Wilma Laney, left, and Timothy Helms

Wilma Laney, left, and Timothy Helms

Wilma Laney and Timothy Helms won two contested seats on the Aberdeen Board of Commissioners in Tuesday’s municipal election.

In addition, Mayor Robbie Farrell ran uncontested for another four-year term as town mayor.

Laney, the only incumbent in the race, easily secured a second term with 334 votes, according to complete but unofficial returns from the Moore County Board of Elections. She received 37 percent of all votes cast among the four candidates on the ballot.

“I am so grateful for everyone who supported me, especially with this pandemic going on,” she said. “I just love every one of them and I’m going to prove that by doing the best that I can.”

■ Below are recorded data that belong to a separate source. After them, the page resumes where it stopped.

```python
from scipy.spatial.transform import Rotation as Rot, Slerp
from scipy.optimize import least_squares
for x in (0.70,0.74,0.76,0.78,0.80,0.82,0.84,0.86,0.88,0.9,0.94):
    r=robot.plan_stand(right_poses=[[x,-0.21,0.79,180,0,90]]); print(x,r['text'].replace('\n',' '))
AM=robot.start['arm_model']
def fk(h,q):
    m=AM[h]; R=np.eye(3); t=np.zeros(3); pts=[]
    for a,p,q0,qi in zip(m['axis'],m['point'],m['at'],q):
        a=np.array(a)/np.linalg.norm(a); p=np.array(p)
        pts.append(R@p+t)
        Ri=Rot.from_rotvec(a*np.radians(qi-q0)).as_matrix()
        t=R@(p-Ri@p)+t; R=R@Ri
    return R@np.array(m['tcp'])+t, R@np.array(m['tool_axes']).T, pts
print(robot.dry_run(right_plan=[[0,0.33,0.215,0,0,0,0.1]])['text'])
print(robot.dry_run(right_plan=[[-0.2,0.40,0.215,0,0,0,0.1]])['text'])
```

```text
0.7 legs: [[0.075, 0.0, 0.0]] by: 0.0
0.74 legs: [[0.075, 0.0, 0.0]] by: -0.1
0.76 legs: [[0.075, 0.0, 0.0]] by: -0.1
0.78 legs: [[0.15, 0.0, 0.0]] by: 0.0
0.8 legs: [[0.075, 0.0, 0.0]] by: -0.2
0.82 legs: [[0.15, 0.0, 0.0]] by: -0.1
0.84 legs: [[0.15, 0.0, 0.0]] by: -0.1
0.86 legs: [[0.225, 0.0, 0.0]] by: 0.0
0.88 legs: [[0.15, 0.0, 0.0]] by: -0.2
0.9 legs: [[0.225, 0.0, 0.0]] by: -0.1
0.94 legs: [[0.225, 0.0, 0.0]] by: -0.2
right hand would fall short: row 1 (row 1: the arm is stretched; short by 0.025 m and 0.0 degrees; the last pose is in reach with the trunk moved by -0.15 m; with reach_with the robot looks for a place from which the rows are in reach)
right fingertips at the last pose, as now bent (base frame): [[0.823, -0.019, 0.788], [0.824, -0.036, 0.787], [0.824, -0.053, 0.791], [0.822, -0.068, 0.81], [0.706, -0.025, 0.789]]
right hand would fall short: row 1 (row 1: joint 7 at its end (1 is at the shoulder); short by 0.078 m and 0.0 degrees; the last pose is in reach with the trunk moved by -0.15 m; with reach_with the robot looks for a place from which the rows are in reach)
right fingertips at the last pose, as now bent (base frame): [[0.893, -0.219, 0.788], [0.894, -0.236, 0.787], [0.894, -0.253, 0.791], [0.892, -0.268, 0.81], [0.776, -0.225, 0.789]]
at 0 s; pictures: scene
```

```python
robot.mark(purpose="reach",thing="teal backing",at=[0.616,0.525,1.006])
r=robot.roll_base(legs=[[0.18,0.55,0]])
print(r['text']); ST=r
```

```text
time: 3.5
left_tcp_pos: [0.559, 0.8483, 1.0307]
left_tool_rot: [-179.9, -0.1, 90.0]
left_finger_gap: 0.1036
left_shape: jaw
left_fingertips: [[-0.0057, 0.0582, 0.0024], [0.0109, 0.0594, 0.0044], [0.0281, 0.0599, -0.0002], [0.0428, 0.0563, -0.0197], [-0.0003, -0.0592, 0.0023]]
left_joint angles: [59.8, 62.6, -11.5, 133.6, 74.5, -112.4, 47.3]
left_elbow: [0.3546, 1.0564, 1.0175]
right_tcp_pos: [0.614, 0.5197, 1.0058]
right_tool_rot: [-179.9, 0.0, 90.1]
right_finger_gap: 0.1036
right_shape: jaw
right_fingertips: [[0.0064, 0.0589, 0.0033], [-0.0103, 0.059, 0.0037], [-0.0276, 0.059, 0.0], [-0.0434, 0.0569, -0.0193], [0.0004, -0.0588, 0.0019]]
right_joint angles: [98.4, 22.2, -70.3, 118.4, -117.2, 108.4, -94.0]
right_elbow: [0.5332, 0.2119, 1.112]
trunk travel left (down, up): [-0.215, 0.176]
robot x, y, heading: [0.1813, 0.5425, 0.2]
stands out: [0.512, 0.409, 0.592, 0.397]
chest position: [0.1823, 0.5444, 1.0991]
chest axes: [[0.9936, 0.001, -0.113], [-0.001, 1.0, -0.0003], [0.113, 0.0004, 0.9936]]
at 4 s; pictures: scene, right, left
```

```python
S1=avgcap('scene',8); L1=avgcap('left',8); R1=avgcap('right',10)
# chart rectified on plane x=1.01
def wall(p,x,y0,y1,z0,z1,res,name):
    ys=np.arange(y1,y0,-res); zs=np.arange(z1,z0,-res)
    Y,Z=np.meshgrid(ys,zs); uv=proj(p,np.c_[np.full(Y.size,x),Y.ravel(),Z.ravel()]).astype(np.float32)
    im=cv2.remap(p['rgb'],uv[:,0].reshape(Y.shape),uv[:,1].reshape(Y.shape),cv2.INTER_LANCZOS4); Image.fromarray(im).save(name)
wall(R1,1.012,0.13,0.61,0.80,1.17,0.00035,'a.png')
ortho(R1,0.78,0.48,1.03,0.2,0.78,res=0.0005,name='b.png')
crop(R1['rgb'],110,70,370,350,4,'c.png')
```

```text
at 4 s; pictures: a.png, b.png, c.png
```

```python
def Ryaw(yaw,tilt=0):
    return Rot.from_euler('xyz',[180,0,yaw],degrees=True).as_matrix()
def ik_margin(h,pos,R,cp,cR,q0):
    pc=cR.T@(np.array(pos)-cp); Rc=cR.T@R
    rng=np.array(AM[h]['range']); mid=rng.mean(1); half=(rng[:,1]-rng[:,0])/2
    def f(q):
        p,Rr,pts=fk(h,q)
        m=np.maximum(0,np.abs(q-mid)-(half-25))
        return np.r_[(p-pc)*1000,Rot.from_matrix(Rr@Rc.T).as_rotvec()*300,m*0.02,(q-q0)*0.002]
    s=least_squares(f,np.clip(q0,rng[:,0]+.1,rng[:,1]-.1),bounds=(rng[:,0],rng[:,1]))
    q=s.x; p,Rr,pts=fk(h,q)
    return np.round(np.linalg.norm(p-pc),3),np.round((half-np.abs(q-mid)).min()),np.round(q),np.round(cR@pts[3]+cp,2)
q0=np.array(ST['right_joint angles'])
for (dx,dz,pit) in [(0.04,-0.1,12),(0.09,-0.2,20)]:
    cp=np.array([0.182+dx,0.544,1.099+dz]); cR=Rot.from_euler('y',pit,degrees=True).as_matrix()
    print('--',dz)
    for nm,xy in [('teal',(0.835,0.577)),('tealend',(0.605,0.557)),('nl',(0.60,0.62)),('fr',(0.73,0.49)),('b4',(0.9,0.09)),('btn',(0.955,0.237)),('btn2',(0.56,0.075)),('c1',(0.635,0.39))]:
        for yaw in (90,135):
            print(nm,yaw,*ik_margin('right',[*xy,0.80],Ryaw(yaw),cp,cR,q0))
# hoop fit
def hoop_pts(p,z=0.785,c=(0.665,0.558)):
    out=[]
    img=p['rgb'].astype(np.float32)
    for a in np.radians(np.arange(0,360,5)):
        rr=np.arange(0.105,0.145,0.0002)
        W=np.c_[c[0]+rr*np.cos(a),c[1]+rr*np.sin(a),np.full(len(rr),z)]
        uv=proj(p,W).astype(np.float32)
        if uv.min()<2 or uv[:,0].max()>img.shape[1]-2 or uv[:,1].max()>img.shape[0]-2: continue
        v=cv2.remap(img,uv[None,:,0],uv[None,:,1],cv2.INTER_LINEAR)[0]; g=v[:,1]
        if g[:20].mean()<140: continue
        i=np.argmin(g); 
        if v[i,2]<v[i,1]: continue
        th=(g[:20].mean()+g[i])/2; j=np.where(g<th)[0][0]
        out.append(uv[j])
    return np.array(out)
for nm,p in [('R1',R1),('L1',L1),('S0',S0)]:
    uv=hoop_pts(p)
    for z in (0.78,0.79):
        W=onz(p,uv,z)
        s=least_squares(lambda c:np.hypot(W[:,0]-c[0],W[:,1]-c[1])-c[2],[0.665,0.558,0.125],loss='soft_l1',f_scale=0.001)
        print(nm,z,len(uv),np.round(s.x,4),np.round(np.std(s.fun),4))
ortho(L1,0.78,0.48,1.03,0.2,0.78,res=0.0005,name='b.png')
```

Laney made local history in 2017 by becoming the first Black woman elected to the board and the town’s first African American commissioner since 1893.

A retired database systems specialist, Laney is the former chairwoman of the Moore County Democratic Party and a past president of the Moore County Democratic Women. She is active in several local groups, including the Aberdeen Friends of the Library, the Aberdeen Friends of the Postmaster’s House, the Moore County NAACP and the League of Women Voters of Moore County.

Laney previously told the Pilot that she plans to continue to focus on issues related to affordable housing and transportation during her second term.

“I’m just going to keep on trying to do the best that I can for Aberdeen,” she said. “I’m really looking forward to another term and I’m going to give it my all. My first term was a learning experience and I feel like I have even more to offer after those first four years.”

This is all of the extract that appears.